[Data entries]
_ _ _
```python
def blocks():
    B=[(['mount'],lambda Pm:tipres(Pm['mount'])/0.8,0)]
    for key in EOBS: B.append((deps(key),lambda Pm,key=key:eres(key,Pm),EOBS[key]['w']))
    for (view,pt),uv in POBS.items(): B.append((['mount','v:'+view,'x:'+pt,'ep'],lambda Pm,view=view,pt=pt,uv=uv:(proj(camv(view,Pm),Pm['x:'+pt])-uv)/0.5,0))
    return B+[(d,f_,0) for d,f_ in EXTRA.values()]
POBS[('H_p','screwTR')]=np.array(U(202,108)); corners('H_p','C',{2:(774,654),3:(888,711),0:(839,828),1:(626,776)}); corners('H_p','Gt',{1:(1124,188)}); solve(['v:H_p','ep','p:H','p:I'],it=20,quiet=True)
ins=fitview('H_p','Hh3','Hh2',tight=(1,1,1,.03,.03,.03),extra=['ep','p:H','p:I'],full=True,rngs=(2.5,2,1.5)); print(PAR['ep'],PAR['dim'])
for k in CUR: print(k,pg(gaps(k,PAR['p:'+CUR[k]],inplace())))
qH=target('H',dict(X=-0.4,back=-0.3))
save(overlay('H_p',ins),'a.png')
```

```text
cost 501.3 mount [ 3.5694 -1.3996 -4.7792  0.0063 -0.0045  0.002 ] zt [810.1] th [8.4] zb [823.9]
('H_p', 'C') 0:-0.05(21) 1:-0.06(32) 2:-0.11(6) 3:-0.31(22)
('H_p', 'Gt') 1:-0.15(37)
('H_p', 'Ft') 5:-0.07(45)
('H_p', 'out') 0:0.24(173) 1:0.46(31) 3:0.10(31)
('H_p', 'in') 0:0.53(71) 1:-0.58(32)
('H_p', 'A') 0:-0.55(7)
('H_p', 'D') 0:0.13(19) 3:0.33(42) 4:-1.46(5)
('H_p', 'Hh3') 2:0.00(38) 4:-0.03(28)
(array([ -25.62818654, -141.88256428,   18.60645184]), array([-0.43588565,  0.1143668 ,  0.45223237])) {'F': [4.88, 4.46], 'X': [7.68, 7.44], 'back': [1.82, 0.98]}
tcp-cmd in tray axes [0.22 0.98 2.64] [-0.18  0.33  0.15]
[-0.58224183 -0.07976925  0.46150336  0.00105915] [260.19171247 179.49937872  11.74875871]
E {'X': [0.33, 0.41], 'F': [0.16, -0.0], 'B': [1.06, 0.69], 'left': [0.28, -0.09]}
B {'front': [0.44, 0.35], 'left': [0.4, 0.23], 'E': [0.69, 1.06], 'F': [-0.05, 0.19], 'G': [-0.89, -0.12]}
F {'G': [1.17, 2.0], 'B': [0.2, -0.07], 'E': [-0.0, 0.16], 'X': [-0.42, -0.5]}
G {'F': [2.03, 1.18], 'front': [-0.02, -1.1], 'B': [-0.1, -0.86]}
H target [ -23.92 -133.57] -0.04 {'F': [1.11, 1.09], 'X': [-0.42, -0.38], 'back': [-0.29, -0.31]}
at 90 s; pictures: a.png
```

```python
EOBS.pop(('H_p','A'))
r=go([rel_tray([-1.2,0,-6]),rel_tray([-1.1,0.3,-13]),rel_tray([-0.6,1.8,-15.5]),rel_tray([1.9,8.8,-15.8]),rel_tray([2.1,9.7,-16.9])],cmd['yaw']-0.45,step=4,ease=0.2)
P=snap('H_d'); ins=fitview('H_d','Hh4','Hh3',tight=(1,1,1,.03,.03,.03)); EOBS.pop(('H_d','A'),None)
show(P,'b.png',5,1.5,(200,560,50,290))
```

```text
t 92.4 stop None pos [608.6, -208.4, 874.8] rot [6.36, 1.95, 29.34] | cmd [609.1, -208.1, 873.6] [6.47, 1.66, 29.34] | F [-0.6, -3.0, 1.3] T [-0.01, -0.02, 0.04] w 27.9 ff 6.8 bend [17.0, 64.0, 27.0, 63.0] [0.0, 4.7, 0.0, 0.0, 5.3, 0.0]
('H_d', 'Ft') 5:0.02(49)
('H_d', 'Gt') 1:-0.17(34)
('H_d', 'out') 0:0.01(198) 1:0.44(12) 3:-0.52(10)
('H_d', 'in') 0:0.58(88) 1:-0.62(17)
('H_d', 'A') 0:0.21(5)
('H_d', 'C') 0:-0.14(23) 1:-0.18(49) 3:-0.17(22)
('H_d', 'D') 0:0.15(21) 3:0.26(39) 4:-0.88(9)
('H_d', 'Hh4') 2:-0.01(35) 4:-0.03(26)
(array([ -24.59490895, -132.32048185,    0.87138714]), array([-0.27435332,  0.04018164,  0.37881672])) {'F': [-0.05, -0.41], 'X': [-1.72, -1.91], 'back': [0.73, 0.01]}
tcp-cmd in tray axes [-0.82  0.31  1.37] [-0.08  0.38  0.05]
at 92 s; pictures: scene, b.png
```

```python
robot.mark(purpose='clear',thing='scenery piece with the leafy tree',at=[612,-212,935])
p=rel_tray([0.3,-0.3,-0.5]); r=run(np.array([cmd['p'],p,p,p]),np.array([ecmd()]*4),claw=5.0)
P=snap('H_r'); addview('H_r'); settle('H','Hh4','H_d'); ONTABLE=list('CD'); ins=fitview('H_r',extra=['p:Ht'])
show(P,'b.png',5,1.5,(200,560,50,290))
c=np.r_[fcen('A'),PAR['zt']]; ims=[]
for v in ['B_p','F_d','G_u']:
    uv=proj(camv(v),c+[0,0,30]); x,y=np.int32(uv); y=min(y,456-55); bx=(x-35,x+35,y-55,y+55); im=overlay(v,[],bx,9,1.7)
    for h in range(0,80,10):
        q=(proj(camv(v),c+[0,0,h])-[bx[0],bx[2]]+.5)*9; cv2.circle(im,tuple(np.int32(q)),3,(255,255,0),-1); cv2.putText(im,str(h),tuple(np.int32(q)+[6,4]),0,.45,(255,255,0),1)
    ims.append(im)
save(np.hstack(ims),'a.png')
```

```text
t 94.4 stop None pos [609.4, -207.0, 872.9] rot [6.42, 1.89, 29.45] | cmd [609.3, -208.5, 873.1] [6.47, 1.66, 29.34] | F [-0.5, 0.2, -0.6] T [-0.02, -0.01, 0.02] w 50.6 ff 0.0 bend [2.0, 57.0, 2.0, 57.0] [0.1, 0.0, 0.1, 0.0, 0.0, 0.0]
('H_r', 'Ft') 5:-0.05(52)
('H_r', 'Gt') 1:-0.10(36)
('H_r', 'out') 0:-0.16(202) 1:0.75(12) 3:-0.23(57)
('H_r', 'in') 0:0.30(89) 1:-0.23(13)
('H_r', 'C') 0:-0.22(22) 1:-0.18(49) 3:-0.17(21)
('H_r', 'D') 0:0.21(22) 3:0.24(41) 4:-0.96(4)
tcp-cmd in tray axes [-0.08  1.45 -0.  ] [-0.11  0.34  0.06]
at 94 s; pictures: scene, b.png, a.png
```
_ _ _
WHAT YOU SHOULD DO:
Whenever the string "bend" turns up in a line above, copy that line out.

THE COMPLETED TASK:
t 92.4 stop None pos [608.6, -208.4, 874.8] rot [6.36, 1.95, 29.34] | cmd [609.1, -208.1, 873.6] [6.47, 1.66, 29.34] | F [-0.6, -3.0, 1.3] T [-0.01, -0.02, 0.04] w 27.9 ff 6.8 bend [17.0, 64.0, 27.0, 63.0] [0.0, 4.7, 0.0, 0.0, 5.3, 0.0]
t 94.4 stop None pos [609.4, -207.0, 872.9] rot [6.42, 1.89, 29.45] | cmd [609.3, -208.5, 873.1] [6.47, 1.66, 29.34] | F [-0.5, 0.2, -0.6] T [-0.02, -0.01, 0.02] w 50.6 ff 0.0 bend [2.0, 57.0, 2.0, 57.0] [0.1, 0.0, 0.1, 0.0, 0.0, 0.0]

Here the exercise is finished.